Rythmn in Life

Reflecting on 2025, I am seeing the patterns not only of the last year, but of my life in general. Maybe you are seeing them, too. The question is will will miss the beat, or let it pull us forward?

AUTHOR CHATS

Erin Slegaitis-Smith

12/27/20253 min read

Life is full of rhythms. Every school year, I have to teach

plot to my students in the fiction part of our curriculum. It is incredible how plot can be boiled down to a similar series of events spanning generations of storytelling across the globe. Amazing, but is it unsurprising? I don’t believe so. It reflects life, the ebb and flow, and the cycles we live by. It forms the rhythms we move to everyday and those we seek in a good story. It is also why my work life has worked for me so well.

Teaching has patterns and rhythms from the curriculum to

the pacing of lessons, breaks, and exams. Now, we're on Christmas Break at school, and after that, the first round of state tests will hit. Steady work, play, steady work, hard work, play and on it goes. I have woven my writing life into a harmonious pattern with teaching. I go hardest on writing when there are breaks, because I have more time to dive deep. It all makes sense, even in the highs and lows. If I am in a slump in one place, the other puts my cart back on the track.

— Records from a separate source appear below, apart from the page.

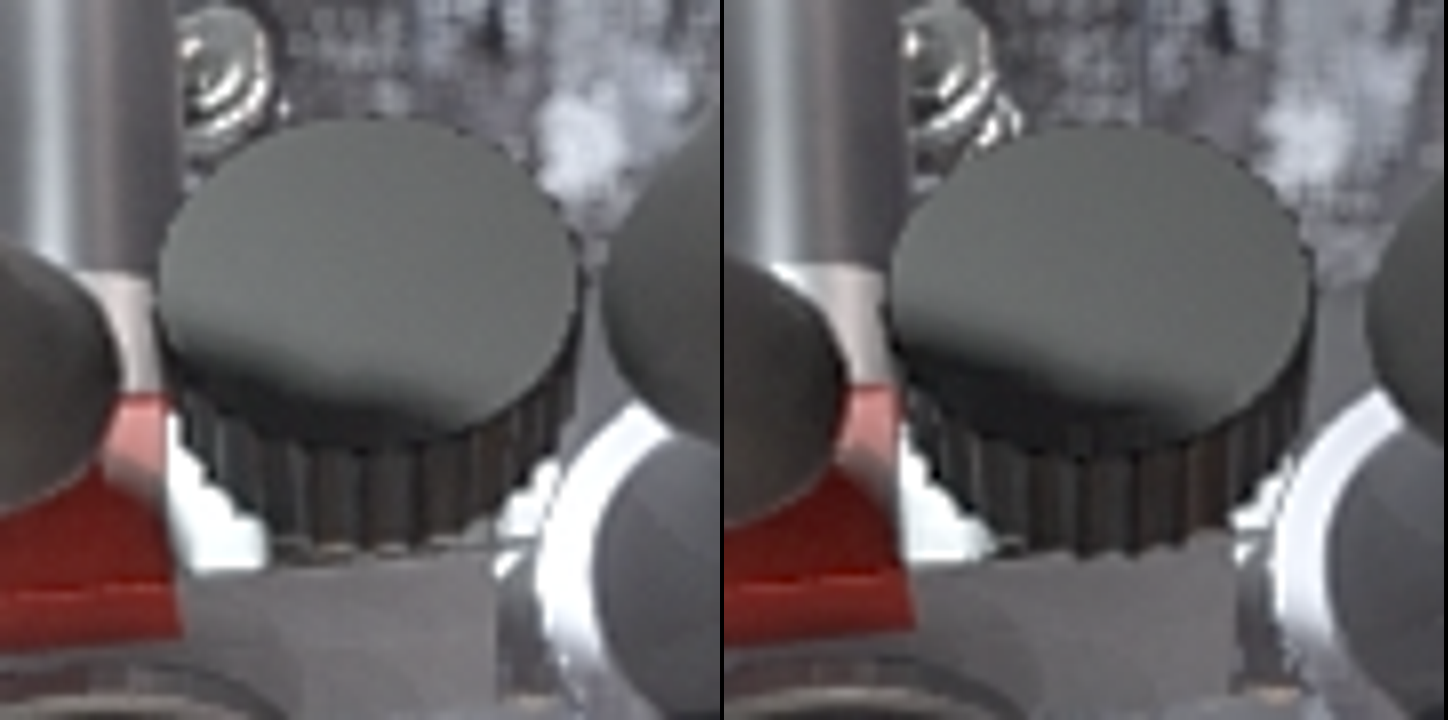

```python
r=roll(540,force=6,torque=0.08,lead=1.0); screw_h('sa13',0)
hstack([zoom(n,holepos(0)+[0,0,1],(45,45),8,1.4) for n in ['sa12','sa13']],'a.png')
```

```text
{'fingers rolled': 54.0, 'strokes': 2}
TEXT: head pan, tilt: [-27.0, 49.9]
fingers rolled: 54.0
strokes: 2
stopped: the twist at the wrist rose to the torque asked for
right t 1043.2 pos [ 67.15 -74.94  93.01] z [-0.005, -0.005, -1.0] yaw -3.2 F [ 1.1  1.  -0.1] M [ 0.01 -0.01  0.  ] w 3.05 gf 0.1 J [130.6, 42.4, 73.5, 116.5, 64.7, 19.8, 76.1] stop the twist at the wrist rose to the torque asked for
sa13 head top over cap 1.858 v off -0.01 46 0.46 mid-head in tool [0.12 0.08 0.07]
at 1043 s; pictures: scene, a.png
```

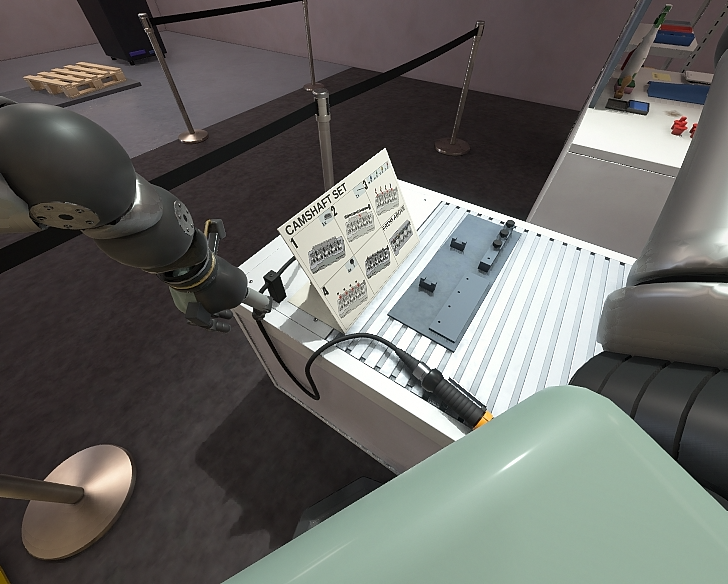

However, now, I am having to adapt to a new rhythm. It is

the unknown staccato of my health. If teaching was a violin and writing a cello, my health is a trumpet. Could you make that combo work? Probably, if the trumpet player could read music and didn’t have all sixteenth notes to play. It is forcing me to actually take time to rest, which would be okay if the rest did anything for me. I am at the point where I have given up everything but teaching and writing. Teaching and writing have gone from joy to necessity, teaching because it is the bill payer, and writing because it keeps my sanity. I have never thought of teaching as just a paycheck. I have passion for it. I love helping students, and I am still struggling with taking days off because I know how it affects them. However, my health has stolen the joy from the hard work of teaching because even if I am making a breakthrough with a student, all I can feel is how I am clawing to survive. With writing, the joy comes in little blips because I am fighting so hard to concentrate long enough to get something on the page. This is not where I want to be. However, it is a current rhythm in the song of my life.

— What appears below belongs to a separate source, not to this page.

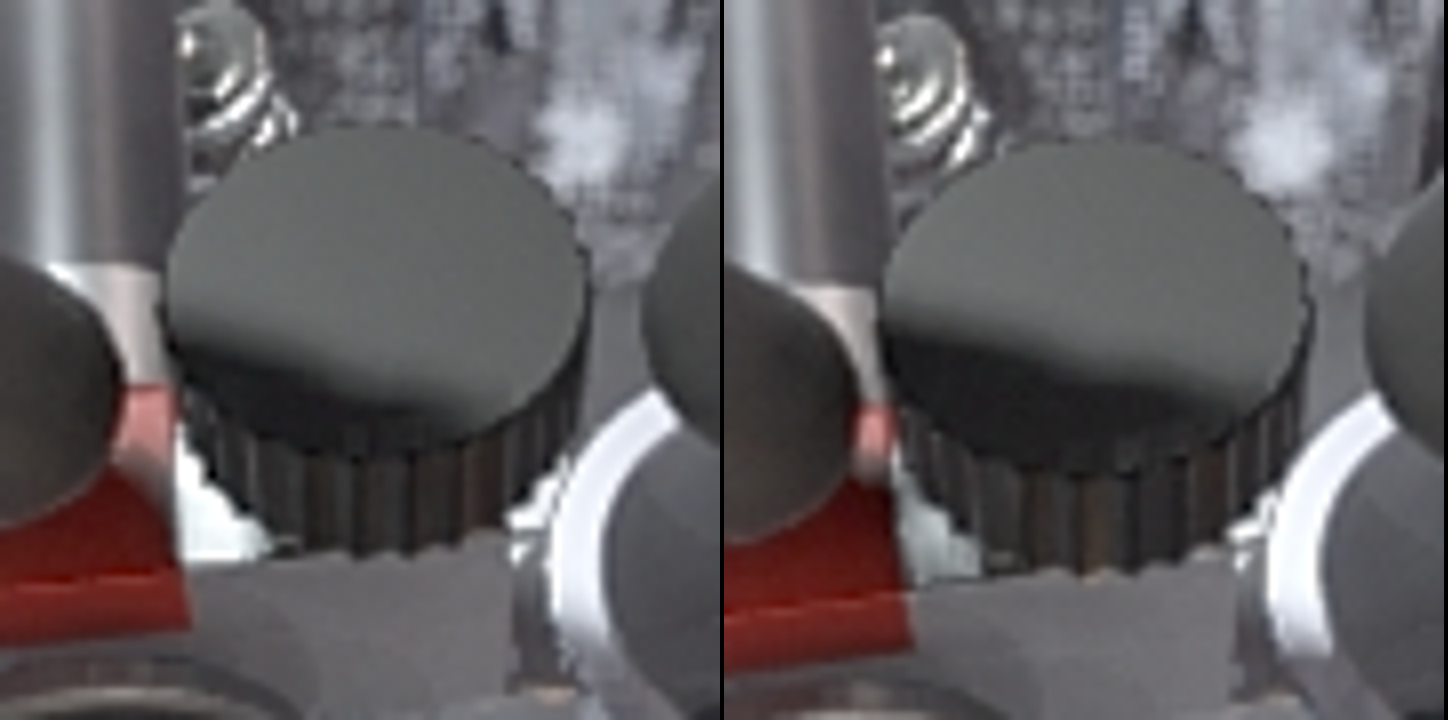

Melodies shift, they evolve, and so much of life is riding the

new waves that come your way. I learned long ago that riding those currents is not about comparing to others or even your past self. You will always find someone better off or worse off than yourself, and that includes past and future you. I can’t say I have figured out this new tempo, but I can say my hope has not died. I know where my hope lies, and it is not something as ephemeral as my health or jobs.

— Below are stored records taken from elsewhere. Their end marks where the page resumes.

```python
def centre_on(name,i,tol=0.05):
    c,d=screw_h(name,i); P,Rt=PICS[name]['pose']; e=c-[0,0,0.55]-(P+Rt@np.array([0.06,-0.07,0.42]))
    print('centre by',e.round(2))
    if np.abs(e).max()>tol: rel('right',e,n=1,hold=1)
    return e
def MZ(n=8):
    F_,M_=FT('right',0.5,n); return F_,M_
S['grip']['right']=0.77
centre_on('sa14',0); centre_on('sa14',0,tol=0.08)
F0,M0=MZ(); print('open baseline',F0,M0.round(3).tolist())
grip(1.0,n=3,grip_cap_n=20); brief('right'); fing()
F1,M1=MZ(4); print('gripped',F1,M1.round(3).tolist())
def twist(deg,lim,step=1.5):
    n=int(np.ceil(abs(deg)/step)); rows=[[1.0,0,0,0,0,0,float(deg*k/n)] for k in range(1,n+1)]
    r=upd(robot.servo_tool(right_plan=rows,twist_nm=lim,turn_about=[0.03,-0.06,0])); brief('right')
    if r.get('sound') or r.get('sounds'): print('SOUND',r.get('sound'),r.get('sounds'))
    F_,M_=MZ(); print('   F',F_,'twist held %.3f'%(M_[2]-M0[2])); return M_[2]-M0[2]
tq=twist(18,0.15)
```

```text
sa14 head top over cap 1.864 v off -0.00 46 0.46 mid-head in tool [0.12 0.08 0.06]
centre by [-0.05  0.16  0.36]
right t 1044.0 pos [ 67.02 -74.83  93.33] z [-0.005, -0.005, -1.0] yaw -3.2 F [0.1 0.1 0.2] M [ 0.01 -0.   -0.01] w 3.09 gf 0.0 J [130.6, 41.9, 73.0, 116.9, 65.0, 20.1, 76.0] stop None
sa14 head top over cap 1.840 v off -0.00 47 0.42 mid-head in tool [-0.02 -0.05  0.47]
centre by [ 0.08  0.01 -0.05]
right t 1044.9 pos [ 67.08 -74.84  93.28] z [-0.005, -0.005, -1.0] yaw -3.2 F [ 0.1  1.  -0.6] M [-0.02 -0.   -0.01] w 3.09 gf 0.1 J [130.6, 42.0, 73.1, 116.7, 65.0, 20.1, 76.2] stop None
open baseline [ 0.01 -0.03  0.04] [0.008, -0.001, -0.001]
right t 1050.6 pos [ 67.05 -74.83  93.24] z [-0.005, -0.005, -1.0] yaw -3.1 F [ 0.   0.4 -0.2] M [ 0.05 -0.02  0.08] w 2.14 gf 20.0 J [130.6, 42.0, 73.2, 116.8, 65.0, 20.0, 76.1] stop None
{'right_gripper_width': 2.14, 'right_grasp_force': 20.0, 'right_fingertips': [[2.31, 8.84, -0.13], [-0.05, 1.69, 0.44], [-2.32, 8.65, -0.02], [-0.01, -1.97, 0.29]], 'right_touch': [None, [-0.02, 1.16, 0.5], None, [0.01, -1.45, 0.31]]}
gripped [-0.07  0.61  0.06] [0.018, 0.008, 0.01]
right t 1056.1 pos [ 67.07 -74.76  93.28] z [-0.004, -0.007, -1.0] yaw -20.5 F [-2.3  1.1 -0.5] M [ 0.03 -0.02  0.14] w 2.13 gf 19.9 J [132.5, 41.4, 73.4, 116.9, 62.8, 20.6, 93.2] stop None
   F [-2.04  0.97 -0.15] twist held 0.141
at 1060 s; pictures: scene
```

The picture may change, but the value in living is still

there. It is an utter irony that this very concept was the theme of my most recent novel, which I am now actively querying. When I shaped the main thread question for my main character and gave him this very lesson to learn, I didn’t know I would soon have to learn it myself. Thank God, I am not dealing with half of what I put that character through, but that’s the power of story. You don’t have to walk the same path to have the same experience or ask the same questions.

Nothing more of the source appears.